Terminado o enquadramento histórico, um paradoxo parece ter surgido: com a divisão administrativa do país e a distribuição assimétrica dos lucros do petróleo, é de estranhar que diversos grupos armados locais tenham surgido e conseguido enormes quantidades de armamento... A resposta a isso alude a outro problema estrutural da Nigéria, a corrupção. Grandes líderes regionais e políticos locais costumam ser as pessoas por detrás dos grupos armados, e grande parte do seu financiamento é feito pela revenda de petróleo furtado. Em rigor, não se trata de um furto propriamente dito. Complacentes com essa prática, é comum as petrolíferas e o governo deixarem que parte do petróleo (ou por desvio de oleodutos ou por permitir o “desaparecimento” de alguns barris de petróleo) caia nas mãos desses influentes políticos, sendo o produto da sua revenda usado para o armamento da insurgência. Paradoxalmente as petrolíferas e o governo permitem isso como forma de "aliviar" o conflito e alimentar as elites locais, que se tornam cúmplices dos acontecimentos do delta. Ainda assim, os protestos pacíficos têm perdido militantes porque a via violenta para além de conceder o desejo de aparentes resultados mais imediatos, permite ganhar a vida numa região em que as oportunidades de emprego são escassas e limitadas. Esse é um dos motivos pelos quais, mesmo perante todo o contexto histórico analisado, o conflito do delta do Níger se tem perpetuado e não ter havido grandes melhorias na situação. O documentário que cito no fim deste texto aborda esta questão.

Catástrofe Ambiental

A quantidade de peixe desceu drasticamente nos
últimos 50 ano no delta.
No Delta do Níger vivem 34 milhões de pessoas, mas mais de 70% delas não têm acesso a água potável. A pesca e a agricultura, que outrora foram atividades dominantes na região, estão seriamente comprometidas, consequência da descuidada exploração de petróleo. Em média, por ano, cerca de 240.000 barris de petróleo são derramados no rio Níger. Um numero assustador que teve como consequência imediata uma enorme taxa de mortalidade infantil, epidemias diretamente relacionadas com a qualidade da água, a destruição de habitats com imediatas implicações económicas para os locais. Países vizinhos já foram afetados pela poluição no delta.

Conclusões

De novo, no continente africano, a luta pelo lucro das matérias primas criou/agravou um novo conflito com grandes proporções económicas, políticas e ambientais. Não é certo quantas pessoas morreram, mas podemos estimar que milhões de pessoas sofreram e estão a sofrer com a violência e poluição no delta. Infelizmente a ansia pelo lucro imediato, ignorando a sustentabilidade, originou um outro conflito de difícil resolução...

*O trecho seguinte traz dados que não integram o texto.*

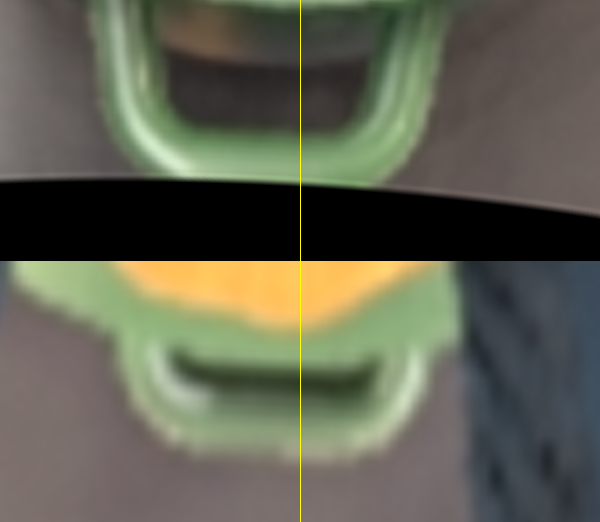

Não sei se será possível reverter a poluição do rio e recuperar o que se perdeu a nível ambiental, mas não creio que a situação se vá alterar muito. De novo, o acesso ás matérias primas tornou-se num problema em vez de ser a solução para melhorar a vida à maioria dos nigerianos. Resta esperar para ver os desenvolvimentos futuros sobre a situação no delta do Níger.

Para quem quiser e estiver curioso sobre este conflito, deixo ainda uma última referência, que é um excelente documentário da Journeyman Pictures de 2005 chamado Nigeria's Escalating Oil Wars.